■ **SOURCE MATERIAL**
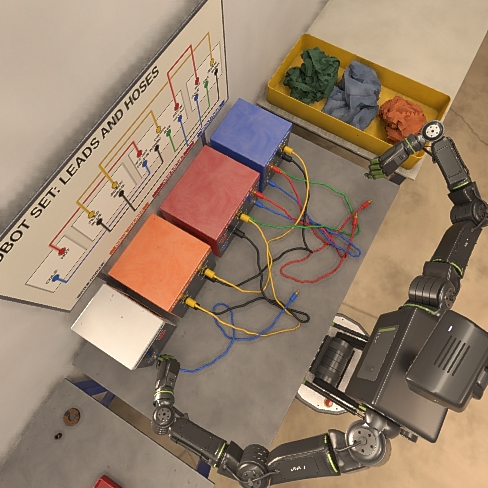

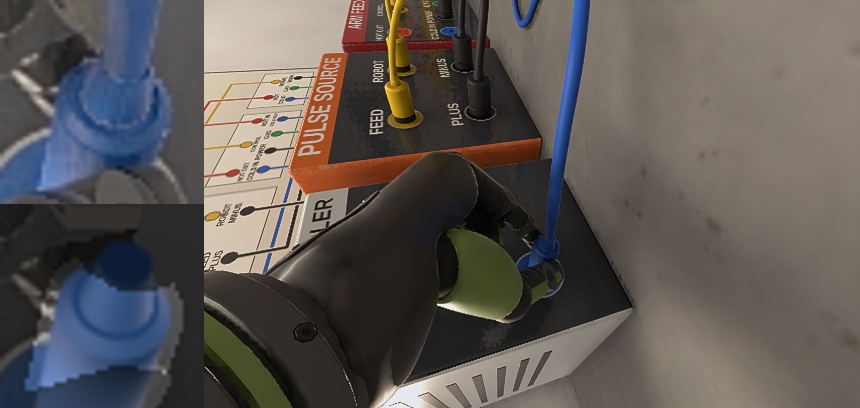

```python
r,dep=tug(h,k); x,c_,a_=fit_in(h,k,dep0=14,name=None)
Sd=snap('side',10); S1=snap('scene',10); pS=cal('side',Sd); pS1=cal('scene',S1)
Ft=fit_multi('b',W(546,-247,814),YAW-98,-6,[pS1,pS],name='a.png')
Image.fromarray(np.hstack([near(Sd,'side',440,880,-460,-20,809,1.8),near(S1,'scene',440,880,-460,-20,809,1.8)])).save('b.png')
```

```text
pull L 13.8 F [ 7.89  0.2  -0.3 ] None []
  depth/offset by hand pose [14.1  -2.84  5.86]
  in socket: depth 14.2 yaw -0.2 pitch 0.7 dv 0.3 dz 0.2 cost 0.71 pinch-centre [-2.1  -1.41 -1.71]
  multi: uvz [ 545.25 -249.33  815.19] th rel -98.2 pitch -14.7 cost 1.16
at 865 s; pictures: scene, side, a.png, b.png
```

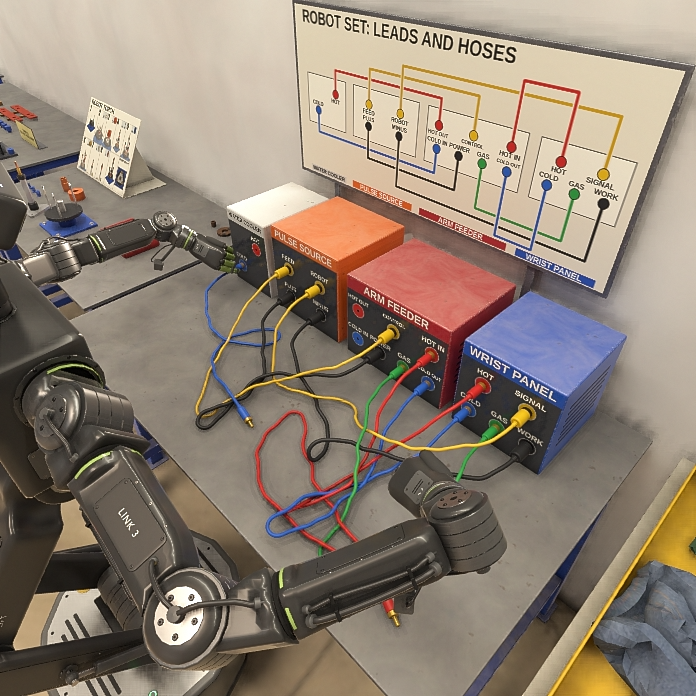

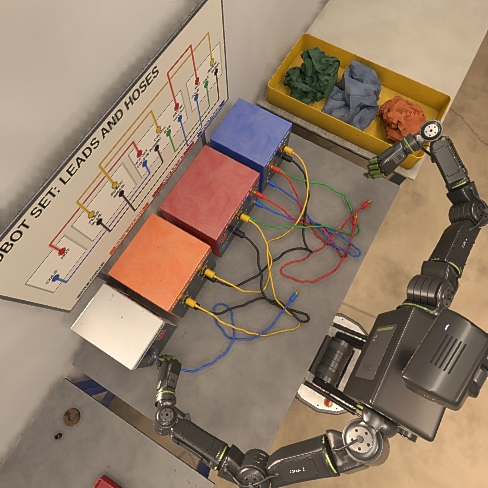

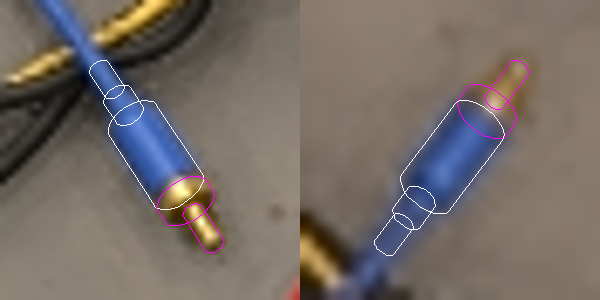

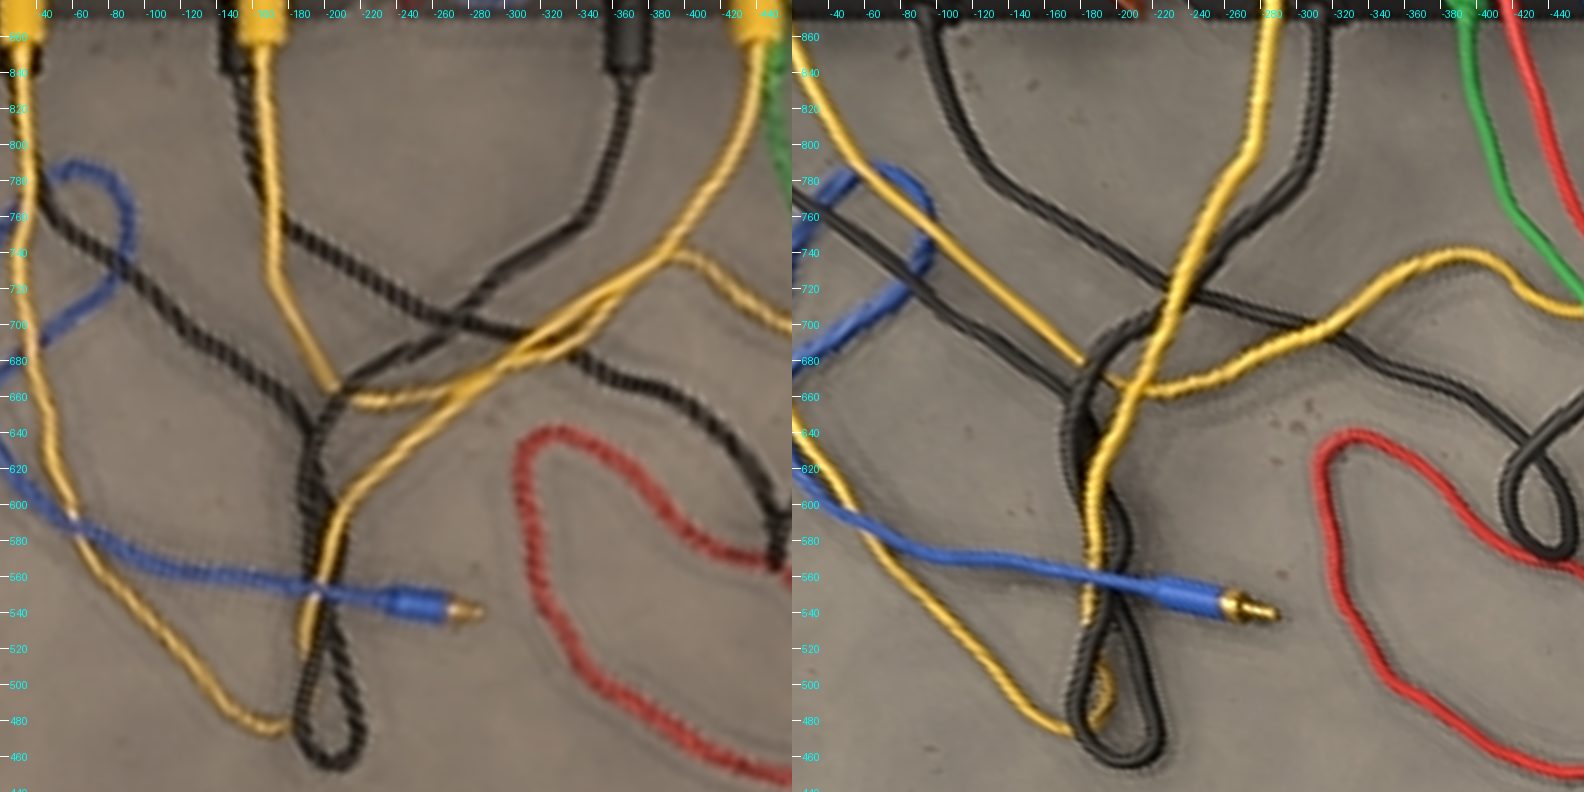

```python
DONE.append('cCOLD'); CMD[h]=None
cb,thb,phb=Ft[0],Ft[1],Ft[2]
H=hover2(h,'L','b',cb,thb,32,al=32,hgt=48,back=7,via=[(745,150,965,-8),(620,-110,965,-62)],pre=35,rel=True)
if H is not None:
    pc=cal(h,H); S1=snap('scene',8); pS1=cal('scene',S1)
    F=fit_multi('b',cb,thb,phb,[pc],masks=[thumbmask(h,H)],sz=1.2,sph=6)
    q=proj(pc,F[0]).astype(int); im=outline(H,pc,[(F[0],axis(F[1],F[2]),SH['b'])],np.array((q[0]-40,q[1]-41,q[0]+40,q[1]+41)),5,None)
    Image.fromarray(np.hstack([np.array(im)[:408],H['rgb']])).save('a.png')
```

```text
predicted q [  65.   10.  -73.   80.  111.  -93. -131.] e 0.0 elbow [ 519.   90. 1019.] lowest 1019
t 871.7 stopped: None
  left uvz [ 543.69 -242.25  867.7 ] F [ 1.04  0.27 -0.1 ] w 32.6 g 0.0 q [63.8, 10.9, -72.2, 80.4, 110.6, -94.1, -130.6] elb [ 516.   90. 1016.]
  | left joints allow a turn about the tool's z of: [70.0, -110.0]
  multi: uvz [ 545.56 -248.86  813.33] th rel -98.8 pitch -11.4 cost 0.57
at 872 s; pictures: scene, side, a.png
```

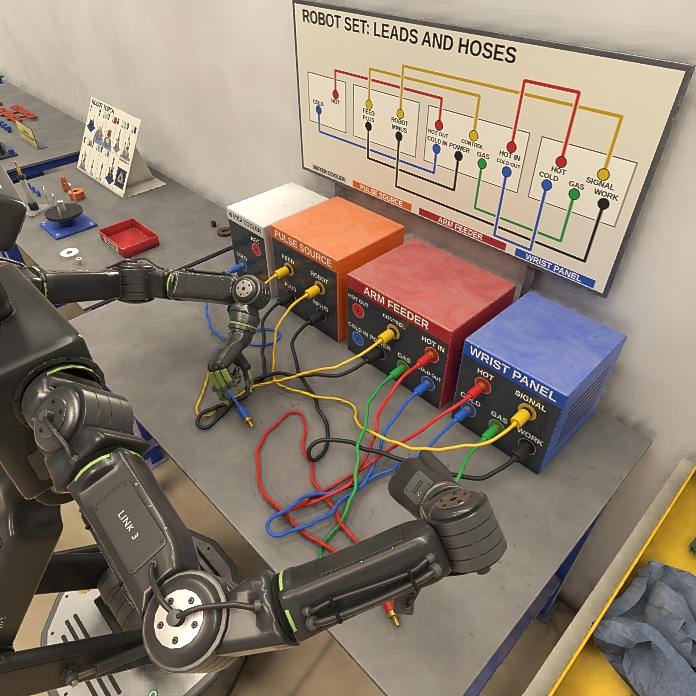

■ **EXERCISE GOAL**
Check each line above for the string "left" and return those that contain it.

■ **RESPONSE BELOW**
  left uvz [ 543.69 -242.25  867.7 ] F [ 1.04  0.27 -0.1 ] w 32.6 g 0.0 q [63.8, 10.9, -72.2, 80.4, 110.6, -94.1, -130.6] elb [ 516.   90. 1016.]
  | left joints allow a turn about the tool's z of: [70.0, -110.0]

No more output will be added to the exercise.